La Commission nationale des femmes avait pris connaissance de l'application haineuse le 1er janvier après avoir été taguée sur Twitter par une victime. La présidente du NCW, Rekha Sharma, avait précédemment déclaré à The Indian Express qu'elle avait également été en contact permanent avec la Cyber ​​Cell de la police de Delhi, surveillant l'avancement des enquêtes sur ces deux applications. sonde d'ordres, enregistré FIR

“Ces incidents sont très regrettables. Il ne s'agit pas de femmes hindoues ou musulmanes. Les communautés des deux religions doivent s'unir et protéger leurs femmes. Ces applications ne visent pas à blesser les communautés des autres, mais à blesser les femmes. La police ne devrait pas non plus traîner les pieds dans de tels cas », avait déclaré Sharma.

Sharma a en outre déclaré que la commission avait collaboré avec des plateformes de médias sociaux – elle a tenu plusieurs réunions avec Twitter, Facebook et Google – pour résoudre le problème de ces applications.

Entre-temps, après avoir été interrogé sur ces applications à Le programme Indian Express e-Adda s'est tenu lundi soir, la ministre de l'Union pour le développement de la femme et de l'enfant, Smriti Irani, a déclaré qu'elle avait été en contact avec les départements de l'informatique et des télécommunications sur la question de la sécurité des femmes sur Internet.

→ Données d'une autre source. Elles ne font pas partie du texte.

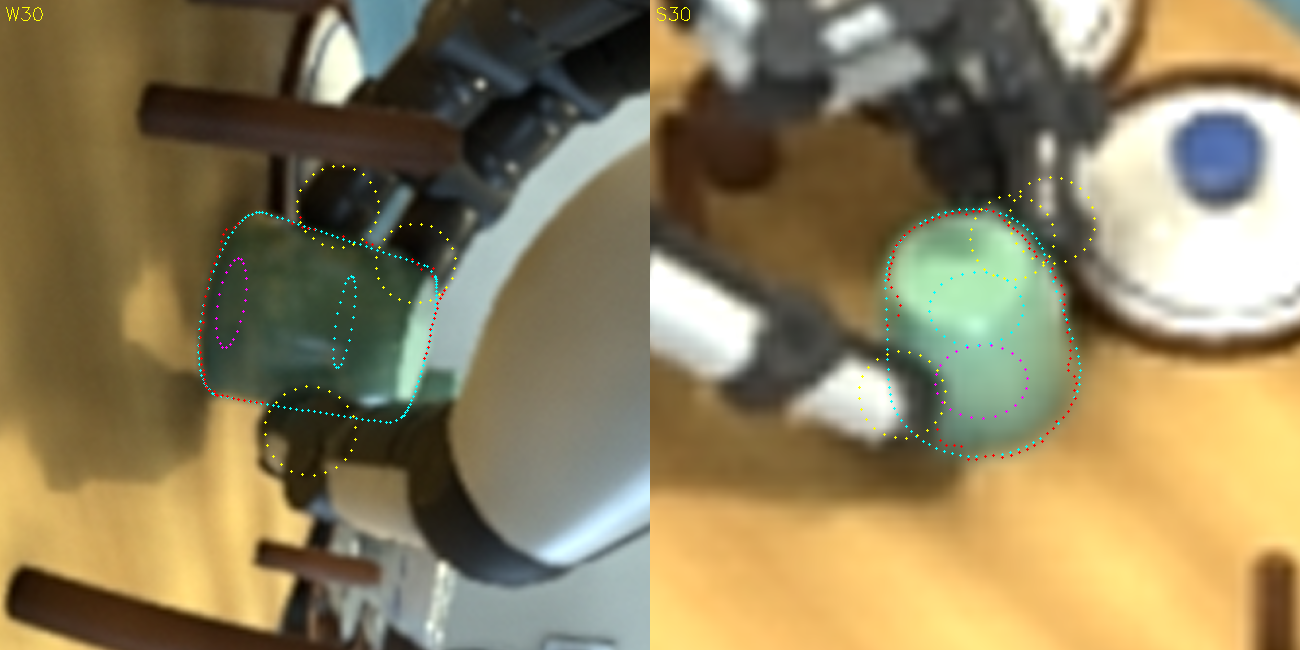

« Les femmes, quelle que soit leur religion, ont été privées de leur dignité sur les plateformes de médias sociaux. Je suis reconnaissant que la police enquête sur cette question. Je suis absolument convaincu que les coupables seront punis. Mon souhait est également celui-ci… J'ai eu le privilège de dialoguer avec les juges de la Cour suprême… pour m'assurer que nous accélérons les affaires. La loi prévoit un prononcé rapide. Mais il y a eu du laxisme compte tenu de la charge qui pèse sur les tribunaux de notre pays », a-t-elle déclaré.

Irani a ajouté : « Mais j'espère qu'entre le système policier et le système judiciaire, de plus en plus de cas où les femmes obtiennent justice seront révélés. Je veux utiliser cette plate-forme pour dire que c'est une question sur laquelle, quelle que soit notre politique, nous devons nous rassembler. eu des conversations, dit-elle, autour de l'impact de la pornographie sur l'esprit des jeunes. “Il est temps de revoir cette conversation”, a déclaré Irani.